Börsegasse, 11 Postfach 132, A

1013 WIEN
Tel: +431 535 17 71

Austria’s banking sector: Facts & Figures

Updated September 2019 – For earlier editions of Facts & Figures click here

Following several years of a marked upswing, the growth of the Austrian economy has been decelerating for some month by now. In 2019, the GDP is forecasted to increase by a rate between 1,5% and 2% after nearly 3% growth. in 2018.  A modest development of main export markets and the uncertainties due to global trade conflicts and Brexit dampen the economic dynamic.

The unemployment rate, which has fallen for some years will remain low at a level between 4.5% and 5%. Increasing numbers of employed people will be facilitated by higher labour force participation of older people and women. Consumer price inflation, which has been above the EU average for some years, is expected to go down, slightly, to below 2%. The current account surplus will remain at approximately 2% of GDP.

The Maastricht budget balance of the general government was positive in 2018 for the first time since the 1970s. The public households will also show surpluses in the forthcoming years, if not a dramatic deterioration of the economic situation occurs. Public debt, which had reached more than 80% of GDP following the great recession and restructuring measures of some banks, has decreased significantly. Due to the surplus of public households and the successful resolution of bad bank vehicles the public debt ratio declined to about 70% and will reach the Maastricht criterion of 60% in a few years.

Austria has a highly developed banking sector. The Austrian banking network consists of nearly 600 banks (according to the Austrian definition, which is broader than that of the CRR) with some 3,600 branches, making it one of the most densely banked in Europe (2,400 inhabitants per branch). However, the trend towards self-service, online banking and banking apps has induced a consolidation both of credit institutions and branches. Starting with the financial crisis, this development has accelerated since 2016. Since 2008 the number of employees decreased by 8.5% to 73,500 at year end 2018.

The Austrian banks’ geographical focus apart from their home market is Central Eastern and South Eastern Europe (CESEE).

The Austrian banking industry can be divided into several sectors, the biggest ones are the joint stock and private banks, the Raiffeisen sector and the saving banks. The joint stock banks, including the central institutions of the cooperative groups and savings banks, have Austrian as well as foreign shareholders. Only very few banks have a public entity as a shareholder.

Besides the dense network of branches, 90% of the population over 14 years old uses debit or credit cards. For some years the share of contactless debit cards has continued to rise, and contactless mobile solutions which integrate the debit card into a smart phone have been rolled out. However, significant parts of the population show a strong propensity to use cash, supported by free and easy access via 8,770 ATMs.

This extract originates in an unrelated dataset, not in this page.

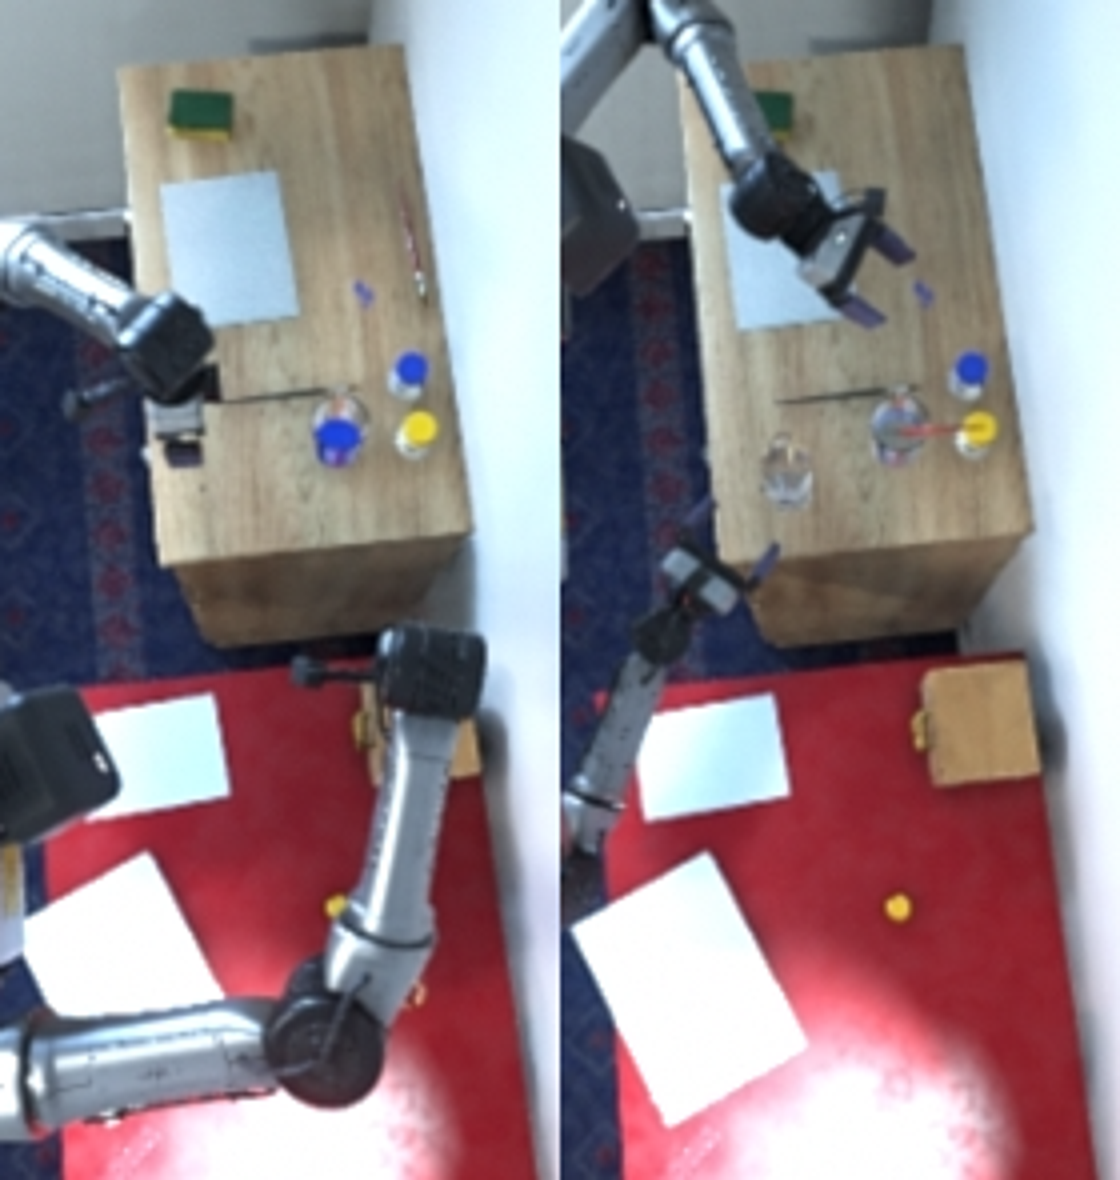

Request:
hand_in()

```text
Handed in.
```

In line with the global trend of deleveraging, the balance sheet total of the Austrian credit institutions has decreased since the outbreak of the financial crisis. Although it rose in 2018 due to the dynamic economic conditions by 4.8% to €855 billion, it was lower, by approximately one fifth, than in 2008. This reduction has been primarily caused by significantly shrinking interbank exposures and investments in securities. Deposits are the private households’ preferred way of holding financial assets in Austria. Insurance products are ranking second, albeit at significantly smaller volumes than deposits. They are followed by stocks and interest-bearing securities. Non-bank deposits have increased steadily over this period and amount to €426 billion in 2018. Loans to non-bank borrowers have remained more or less static in past years but have shown signs of an upturn recently. They amounted to €452 billion at year-end 2018.

Low interest rates and the flat yield curve provide a very challenging environment to the banking industry. Nevertheless, the consolidated annuals accounts of Austrian banks, which include the CESEE subsidiaries, show a rising net interest income. The operating results and net profits increased as well. The Common Equity Tier 1 (CET 1) ratio has shown an upward trend over recent years and came to 15.4% at year-end 2018. This is still below the average of European peer banks and, therefore, a further consolidation, i.e. a continuing shift from branches to online and mobile banking as well as a reduction of employment, can be expected.